High-Resolution Cryo-EM Structure of the Cardiac Actomyosin Complex

Abstract

Heart contraction depends on a complicated array of interactions between sarcomeric proteins required to convert chemical energy into mechanical force. Cyclic interactions between actin and myosin molecules, controlled by troponin and tropomyosin, generate the sliding force between the actin-based thin and myosin-based thick filaments. Alterations in this sophisticated system due to missense mutations can lead to cardiovascular diseases. Numerous structural studies proposed pathological mechanisms of missense mutations at the myosin-myosin, actin-tropomyosin, and tropomyosin-troponin interfaces. However, despite the central role of actomyosin interactions a detailed structural description of the cardiac actomyosin interface remained unknown. Here, we report a cryo-EM structure of a cardiac actomyosin complex at 3.8 Å resolution. The structure reveals the molecular basis of cardiac diseases caused by missense mutations in myosin and actin proteins.

Keywords: actin; cardiac muscle; cryoelectron microscopy; myosin.

Fig. 1. Intermolecular interactions in the cardiac actomyosin rigor complex.

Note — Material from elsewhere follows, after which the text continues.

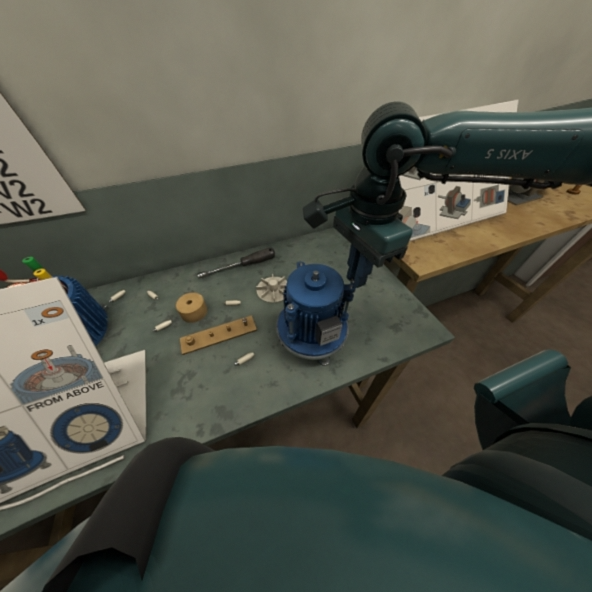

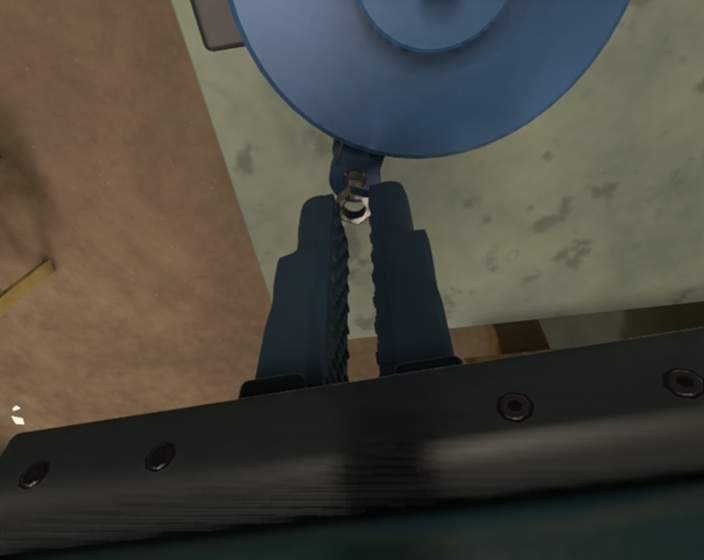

(A) Atomic model of the cardiac actomyosin complex shows structural elements of cardiac myosin involved in interactions with actin and tropomyosin: CM loop (blue ribbons), loop 2 (red ribbons), loop 4 (yellow ribbons), HLH motif (cyan ribbons), and loop 3 (brown ribbons). Actin atoms are tan, tropomyosin is black, while myosin motor domain is plum. Myosin residues involved in interactions with actin are in magenta while myosin residues involved in intra-myosin contacts are in green. (B-H) Detailed interfaces between myosin tropomyosin and actin are shown for CM loop (B and C), loop 2 (D), loop 4 (E), HLH motif (F and G), and loop 3(H).

Fig. 2. Interface between the converter domain of myosin and myosin ELC.

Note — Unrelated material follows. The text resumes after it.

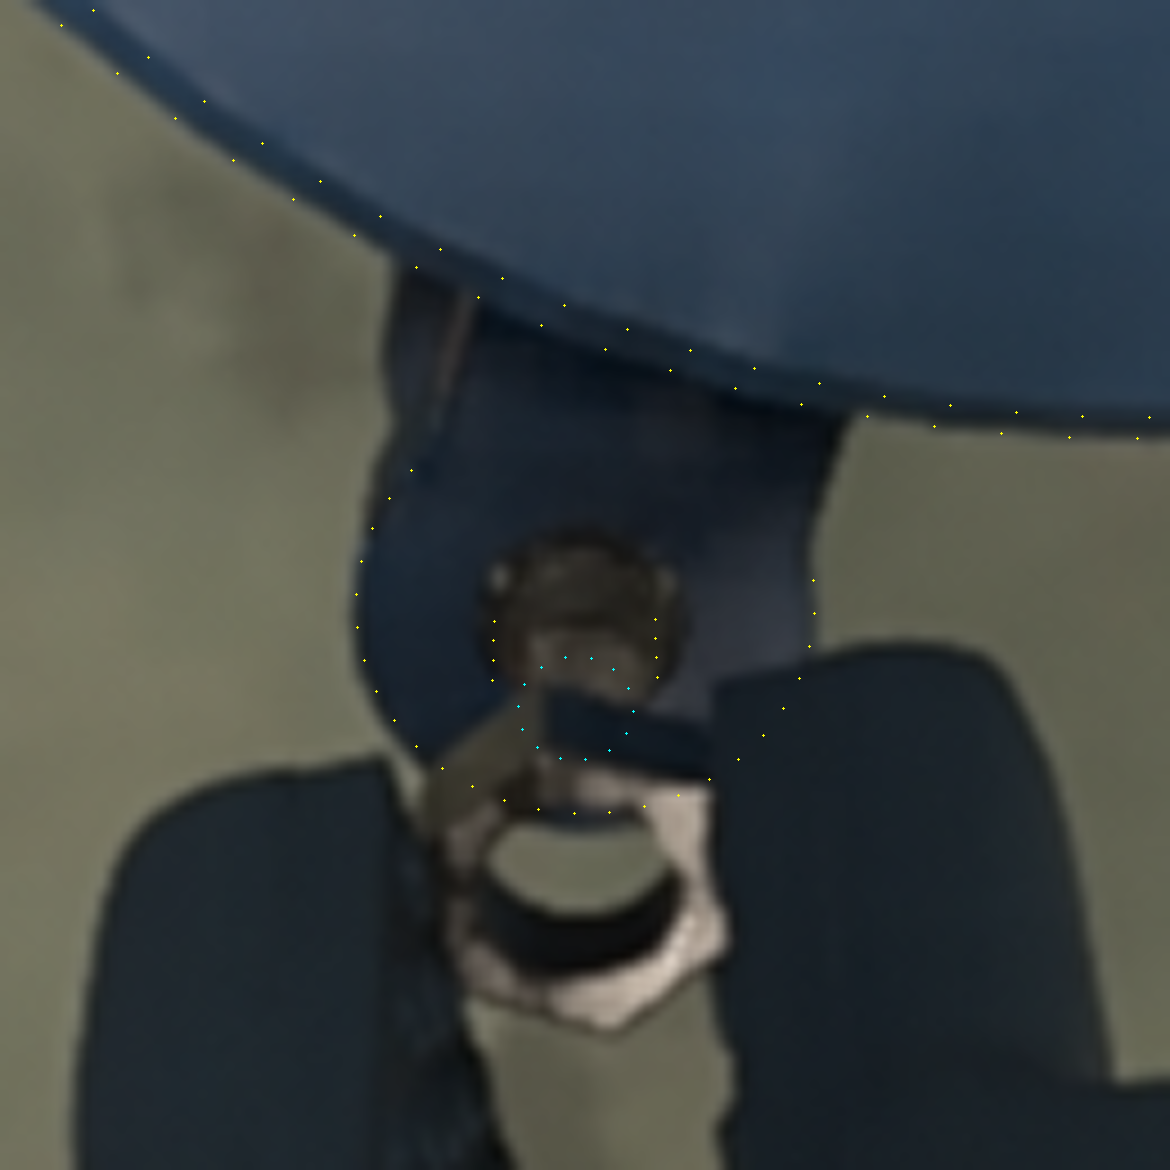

3D map of actomyosin complex filtered to 7 Å resolution shows the full size ELC (cyan) and traces of the RLC (green letters). A portion of bovine cardiac motor domain (residues 1–130, 647–806) along with the bound ELC (PDB: 6FSA) (Robert-Paganin et al., 2018) matches our density map (red arrow) to confirm that myosin R723 and R780 (blue atoms) of converter domain interact with E135, D136, E139 and R142 (orange atoms) of the myosin ELC (insert). Actin shown in tan, tropomyosin in black, myosin motor domain in plum, while ELC is cyan.

Fig. 3. Positioning of myosin pathological variants at the cardiac actomyosin interface.

(A) Atomic model of the cardiac actomyosin complex shows structural elements of cardiac myosin involved in interactions with actin and tropomyosin: CM loop (blue ribbons), loop 2 (red ribbons), loop 4 (yellow ribbons), HLH motif (cyan ribbons), and loop 3 (brown ribbons). Actin atoms are tan, tropomyosin is black, while myosin motor domain is plum. (B-G) Myosin pathogenic variants are in magenta, while residues involved in interaction with those variants are in green. The proposed interactions are indicated with colored arrows. Pathogenic variants are shown for CM loop (B), loop 2 (C), loop 4 (D), HLH motif (E and F), and loop 3 (G).

Fig. 4. Actin pathological variants.

Positioning of the seven actin regions that harbor actin missense mutations linked to cardiomyopathies is shown with black boxes on our model and is linked to the inserts as follows: actomyosin interface with CM loop and loop 2 (A), D-loop in SD2 of actin (B), two major helixes (78–92 and 112–126) in SD1 of actin (C), upper part of SD4 of actin (D), lower portion of SD3 of actin (E), Tm binding interface (F), and hydrophobic plug (HP) (G). Actin molecules in the two strands are either tan or grey, tropomyosin is black, while myosin is plum. The two views of the model are related by 180° rotation around actin helical axis. Actin pathogenic variants are in magenta, while their interacting partners are in green. The proposed interactions are marked with colored arrows.